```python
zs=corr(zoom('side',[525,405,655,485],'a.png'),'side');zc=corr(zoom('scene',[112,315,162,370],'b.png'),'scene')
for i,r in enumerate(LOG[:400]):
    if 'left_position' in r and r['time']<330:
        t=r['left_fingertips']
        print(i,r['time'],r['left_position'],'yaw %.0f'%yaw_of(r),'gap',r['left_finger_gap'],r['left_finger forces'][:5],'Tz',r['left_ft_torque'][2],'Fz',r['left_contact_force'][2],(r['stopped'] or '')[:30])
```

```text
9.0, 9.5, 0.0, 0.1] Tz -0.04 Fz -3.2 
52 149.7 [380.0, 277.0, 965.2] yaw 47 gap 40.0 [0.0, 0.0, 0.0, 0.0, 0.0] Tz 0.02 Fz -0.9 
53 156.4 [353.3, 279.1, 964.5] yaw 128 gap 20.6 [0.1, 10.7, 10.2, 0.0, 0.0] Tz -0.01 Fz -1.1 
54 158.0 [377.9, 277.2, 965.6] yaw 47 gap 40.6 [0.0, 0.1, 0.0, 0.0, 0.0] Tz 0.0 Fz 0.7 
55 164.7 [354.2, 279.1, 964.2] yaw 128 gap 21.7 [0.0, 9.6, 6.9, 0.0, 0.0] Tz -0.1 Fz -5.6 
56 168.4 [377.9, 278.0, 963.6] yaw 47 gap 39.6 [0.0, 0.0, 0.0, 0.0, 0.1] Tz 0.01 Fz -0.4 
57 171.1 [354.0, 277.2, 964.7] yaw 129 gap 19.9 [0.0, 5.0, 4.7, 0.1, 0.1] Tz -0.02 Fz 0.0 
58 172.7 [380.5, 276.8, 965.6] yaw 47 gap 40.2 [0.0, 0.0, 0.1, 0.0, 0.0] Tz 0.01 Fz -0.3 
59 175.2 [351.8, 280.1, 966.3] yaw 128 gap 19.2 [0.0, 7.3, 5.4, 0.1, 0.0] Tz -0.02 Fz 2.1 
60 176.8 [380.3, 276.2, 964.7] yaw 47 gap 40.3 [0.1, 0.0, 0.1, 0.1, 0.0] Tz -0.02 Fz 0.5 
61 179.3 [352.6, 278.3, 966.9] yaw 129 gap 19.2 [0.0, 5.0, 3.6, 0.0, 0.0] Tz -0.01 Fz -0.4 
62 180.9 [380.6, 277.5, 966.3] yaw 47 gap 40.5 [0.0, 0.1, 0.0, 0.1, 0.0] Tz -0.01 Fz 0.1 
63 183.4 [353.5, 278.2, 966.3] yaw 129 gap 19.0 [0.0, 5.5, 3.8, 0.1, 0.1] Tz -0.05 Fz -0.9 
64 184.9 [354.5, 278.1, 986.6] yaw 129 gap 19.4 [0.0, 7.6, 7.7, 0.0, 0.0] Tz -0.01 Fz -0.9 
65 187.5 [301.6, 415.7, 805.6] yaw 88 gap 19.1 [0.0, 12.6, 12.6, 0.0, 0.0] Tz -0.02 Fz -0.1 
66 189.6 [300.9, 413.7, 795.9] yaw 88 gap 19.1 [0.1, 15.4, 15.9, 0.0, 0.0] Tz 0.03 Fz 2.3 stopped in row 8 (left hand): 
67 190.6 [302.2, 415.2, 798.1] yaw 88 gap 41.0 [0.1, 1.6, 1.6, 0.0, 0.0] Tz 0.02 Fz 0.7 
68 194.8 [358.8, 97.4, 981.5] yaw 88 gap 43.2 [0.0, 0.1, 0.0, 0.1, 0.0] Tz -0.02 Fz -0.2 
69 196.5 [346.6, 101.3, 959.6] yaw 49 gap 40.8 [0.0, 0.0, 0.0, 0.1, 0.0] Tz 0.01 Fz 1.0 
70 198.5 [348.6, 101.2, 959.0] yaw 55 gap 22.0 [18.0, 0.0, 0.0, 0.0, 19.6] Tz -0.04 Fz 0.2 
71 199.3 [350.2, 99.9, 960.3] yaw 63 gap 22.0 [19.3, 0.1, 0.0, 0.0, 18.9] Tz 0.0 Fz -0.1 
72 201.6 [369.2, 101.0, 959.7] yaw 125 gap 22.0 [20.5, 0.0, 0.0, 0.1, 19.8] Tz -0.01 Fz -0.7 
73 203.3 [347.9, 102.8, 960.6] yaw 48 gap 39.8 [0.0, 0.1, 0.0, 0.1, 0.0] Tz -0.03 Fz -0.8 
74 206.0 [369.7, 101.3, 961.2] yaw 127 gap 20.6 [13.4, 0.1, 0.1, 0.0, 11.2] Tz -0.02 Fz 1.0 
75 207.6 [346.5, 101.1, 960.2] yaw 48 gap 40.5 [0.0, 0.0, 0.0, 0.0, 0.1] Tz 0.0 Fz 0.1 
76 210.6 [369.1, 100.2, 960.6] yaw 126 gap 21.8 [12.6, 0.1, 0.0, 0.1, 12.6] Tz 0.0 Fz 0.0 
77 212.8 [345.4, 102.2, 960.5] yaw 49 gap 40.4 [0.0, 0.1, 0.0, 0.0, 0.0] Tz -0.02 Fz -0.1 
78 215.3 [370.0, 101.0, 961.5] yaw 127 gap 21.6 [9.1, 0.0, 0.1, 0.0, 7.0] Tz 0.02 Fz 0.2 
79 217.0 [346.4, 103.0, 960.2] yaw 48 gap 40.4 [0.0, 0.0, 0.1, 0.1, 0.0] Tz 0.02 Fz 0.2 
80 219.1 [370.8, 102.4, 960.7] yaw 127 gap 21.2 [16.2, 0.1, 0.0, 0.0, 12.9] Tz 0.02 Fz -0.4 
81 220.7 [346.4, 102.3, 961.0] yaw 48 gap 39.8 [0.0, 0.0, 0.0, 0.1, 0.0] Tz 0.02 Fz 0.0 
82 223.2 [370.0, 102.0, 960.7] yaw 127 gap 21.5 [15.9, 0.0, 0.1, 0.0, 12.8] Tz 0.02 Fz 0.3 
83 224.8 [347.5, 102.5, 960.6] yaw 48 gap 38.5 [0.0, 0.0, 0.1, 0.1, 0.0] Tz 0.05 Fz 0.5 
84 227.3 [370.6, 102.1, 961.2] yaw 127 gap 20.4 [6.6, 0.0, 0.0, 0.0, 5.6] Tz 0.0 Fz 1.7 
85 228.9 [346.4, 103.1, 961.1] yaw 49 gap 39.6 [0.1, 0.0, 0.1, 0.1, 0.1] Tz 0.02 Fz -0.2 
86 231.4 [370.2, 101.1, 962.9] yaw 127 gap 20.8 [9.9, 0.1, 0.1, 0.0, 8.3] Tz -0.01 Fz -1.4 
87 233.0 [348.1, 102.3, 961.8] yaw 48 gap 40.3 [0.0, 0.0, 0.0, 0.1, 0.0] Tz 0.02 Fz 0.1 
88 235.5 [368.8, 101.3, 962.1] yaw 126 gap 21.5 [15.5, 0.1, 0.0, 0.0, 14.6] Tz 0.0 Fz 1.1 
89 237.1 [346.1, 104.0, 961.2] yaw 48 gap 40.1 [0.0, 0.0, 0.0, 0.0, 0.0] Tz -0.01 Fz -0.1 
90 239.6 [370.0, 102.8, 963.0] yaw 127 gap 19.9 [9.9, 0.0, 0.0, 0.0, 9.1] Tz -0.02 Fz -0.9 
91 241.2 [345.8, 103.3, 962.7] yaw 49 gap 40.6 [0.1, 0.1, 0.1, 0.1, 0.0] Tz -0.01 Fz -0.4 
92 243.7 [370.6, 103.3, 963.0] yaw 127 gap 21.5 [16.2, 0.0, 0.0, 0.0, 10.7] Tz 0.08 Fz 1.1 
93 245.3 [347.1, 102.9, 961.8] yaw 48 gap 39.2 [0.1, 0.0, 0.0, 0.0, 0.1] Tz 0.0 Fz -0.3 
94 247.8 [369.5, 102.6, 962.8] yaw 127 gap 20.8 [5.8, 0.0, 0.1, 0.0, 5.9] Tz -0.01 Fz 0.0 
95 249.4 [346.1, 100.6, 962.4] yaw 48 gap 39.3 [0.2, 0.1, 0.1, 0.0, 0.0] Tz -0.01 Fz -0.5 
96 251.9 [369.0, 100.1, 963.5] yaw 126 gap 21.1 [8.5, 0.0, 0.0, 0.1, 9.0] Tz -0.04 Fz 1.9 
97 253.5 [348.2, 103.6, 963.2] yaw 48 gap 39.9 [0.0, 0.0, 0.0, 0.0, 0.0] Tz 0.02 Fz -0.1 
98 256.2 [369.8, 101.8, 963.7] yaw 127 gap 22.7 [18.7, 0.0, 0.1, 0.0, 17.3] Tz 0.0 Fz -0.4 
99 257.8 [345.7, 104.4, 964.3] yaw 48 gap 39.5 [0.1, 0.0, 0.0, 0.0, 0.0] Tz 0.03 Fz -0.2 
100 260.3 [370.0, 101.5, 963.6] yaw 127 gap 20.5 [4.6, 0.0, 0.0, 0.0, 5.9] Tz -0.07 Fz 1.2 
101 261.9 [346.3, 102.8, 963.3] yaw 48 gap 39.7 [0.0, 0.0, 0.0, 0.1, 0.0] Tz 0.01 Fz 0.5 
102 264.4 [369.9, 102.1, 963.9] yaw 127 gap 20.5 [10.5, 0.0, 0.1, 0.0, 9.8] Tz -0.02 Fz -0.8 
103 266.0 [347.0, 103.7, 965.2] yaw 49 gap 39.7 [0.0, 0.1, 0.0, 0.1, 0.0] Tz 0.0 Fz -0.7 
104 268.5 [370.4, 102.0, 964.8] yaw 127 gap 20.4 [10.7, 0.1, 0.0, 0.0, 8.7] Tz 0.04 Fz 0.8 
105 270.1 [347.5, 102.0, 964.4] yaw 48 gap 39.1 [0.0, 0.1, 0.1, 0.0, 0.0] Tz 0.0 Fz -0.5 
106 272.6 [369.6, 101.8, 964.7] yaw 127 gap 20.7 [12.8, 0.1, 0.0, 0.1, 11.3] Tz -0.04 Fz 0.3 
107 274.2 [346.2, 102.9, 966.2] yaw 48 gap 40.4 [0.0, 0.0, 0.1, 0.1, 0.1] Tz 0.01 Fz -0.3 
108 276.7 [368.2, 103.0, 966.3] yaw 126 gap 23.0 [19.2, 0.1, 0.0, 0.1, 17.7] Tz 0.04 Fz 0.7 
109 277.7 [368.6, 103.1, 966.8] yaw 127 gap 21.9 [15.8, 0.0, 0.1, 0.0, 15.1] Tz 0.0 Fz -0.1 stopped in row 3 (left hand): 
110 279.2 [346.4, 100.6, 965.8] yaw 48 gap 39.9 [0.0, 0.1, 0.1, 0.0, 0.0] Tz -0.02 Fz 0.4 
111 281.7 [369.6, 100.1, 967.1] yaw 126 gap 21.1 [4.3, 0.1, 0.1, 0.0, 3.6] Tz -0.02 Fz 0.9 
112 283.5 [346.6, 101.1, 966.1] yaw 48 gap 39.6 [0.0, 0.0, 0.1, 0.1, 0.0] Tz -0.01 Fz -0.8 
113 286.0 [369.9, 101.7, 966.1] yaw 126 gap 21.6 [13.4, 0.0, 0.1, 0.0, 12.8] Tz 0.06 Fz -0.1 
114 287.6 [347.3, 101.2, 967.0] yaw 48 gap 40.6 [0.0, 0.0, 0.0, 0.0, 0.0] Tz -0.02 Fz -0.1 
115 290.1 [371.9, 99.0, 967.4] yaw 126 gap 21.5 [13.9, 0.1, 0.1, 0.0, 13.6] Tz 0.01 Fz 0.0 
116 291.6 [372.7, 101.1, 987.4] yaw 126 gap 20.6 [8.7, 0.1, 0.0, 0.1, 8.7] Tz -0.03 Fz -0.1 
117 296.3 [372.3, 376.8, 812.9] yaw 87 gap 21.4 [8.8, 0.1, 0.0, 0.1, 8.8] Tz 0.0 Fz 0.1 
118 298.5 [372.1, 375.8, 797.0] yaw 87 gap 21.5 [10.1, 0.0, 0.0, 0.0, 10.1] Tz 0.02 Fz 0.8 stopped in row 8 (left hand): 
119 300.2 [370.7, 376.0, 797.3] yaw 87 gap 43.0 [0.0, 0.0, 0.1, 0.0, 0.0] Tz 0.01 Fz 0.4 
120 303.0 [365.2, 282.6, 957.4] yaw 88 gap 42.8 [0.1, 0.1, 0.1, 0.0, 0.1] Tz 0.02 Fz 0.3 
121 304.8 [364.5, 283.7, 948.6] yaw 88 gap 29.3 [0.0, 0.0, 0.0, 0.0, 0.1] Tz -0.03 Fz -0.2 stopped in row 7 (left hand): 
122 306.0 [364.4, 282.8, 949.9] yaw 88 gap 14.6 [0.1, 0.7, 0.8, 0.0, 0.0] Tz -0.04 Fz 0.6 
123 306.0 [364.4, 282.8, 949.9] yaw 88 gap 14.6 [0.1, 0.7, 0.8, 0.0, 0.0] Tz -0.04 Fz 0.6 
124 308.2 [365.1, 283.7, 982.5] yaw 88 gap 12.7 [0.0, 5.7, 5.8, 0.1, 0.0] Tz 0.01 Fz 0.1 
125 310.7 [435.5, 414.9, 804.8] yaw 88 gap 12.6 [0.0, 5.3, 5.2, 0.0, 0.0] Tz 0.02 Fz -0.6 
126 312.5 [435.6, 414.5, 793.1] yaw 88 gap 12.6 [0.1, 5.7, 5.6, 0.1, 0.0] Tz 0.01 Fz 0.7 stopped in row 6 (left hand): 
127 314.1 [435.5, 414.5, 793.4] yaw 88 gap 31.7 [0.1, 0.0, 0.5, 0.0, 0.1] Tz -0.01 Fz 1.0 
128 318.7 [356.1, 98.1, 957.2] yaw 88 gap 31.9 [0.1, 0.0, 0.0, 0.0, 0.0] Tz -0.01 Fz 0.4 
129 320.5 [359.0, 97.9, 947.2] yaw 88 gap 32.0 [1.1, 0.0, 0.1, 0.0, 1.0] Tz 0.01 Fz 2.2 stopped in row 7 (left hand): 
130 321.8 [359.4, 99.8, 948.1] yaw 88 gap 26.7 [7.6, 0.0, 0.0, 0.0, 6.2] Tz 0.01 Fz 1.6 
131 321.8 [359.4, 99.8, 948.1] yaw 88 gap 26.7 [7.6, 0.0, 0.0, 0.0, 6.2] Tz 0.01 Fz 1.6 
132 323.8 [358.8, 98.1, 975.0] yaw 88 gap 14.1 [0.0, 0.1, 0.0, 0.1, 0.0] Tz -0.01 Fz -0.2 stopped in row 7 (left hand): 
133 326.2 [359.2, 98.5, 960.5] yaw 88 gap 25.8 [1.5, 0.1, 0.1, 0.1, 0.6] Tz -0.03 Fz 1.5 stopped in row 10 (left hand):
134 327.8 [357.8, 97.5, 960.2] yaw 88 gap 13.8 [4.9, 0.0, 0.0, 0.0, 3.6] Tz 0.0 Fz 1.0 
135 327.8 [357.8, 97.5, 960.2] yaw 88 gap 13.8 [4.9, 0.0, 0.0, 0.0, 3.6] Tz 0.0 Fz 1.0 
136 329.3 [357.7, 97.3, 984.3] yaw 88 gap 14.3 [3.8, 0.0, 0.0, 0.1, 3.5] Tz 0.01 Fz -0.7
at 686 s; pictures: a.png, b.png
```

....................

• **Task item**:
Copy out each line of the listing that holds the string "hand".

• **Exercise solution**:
66 189.6 [300.9, 413.7, 795.9] yaw 88 gap 19.1 [0.1, 15.4, 15.9, 0.0, 0.0] Tz 0.03 Fz 2.3 stopped in row 8 (left hand): 
109 277.7 [368.6, 103.1, 966.8] yaw 127 gap 21.9 [15.8, 0.0, 0.1, 0.0, 15.1] Tz 0.0 Fz -0.1 stopped in row 3 (left hand): 
118 298.5 [372.1, 375.8, 797.0] yaw 87 gap 21.5 [10.1, 0.0, 0.0, 0.0, 10.1] Tz 0.02 Fz 0.8 stopped in row 8 (left hand): 
121 304.8 [364.5, 283.7, 948.6] yaw 88 gap 29.3 [0.0, 0.0, 0.0, 0.0, 0.1] Tz -0.03 Fz -0.2 stopped in row 7 (left hand): 
126 312.5 [435.6, 414.5, 793.1] yaw 88 gap 12.6 [0.1, 5.7, 5.6, 0.1, 0.0] Tz 0.01 Fz 0.7 stopped in row 6 (left hand): 
129 320.5 [359.0, 97.9, 947.2] yaw 88 gap 32.0 [1.1, 0.0, 0.1, 0.0, 1.0] Tz 0.01 Fz 2.2 stopped in row 7 (left hand): 
132 323.8 [358.8, 98.1, 975.0] yaw 88 gap 14.1 [0.0, 0.1, 0.0, 0.1, 0.0] Tz -0.01 Fz -0.2 stopped in row 7 (left hand): 
133 326.2 [359.2, 98.5, 960.5] yaw 88 gap 25.8 [1.5, 0.1, 0.1, 0.1, 0.6] Tz -0.03 Fz 1.5 stopped in row 10 (left hand):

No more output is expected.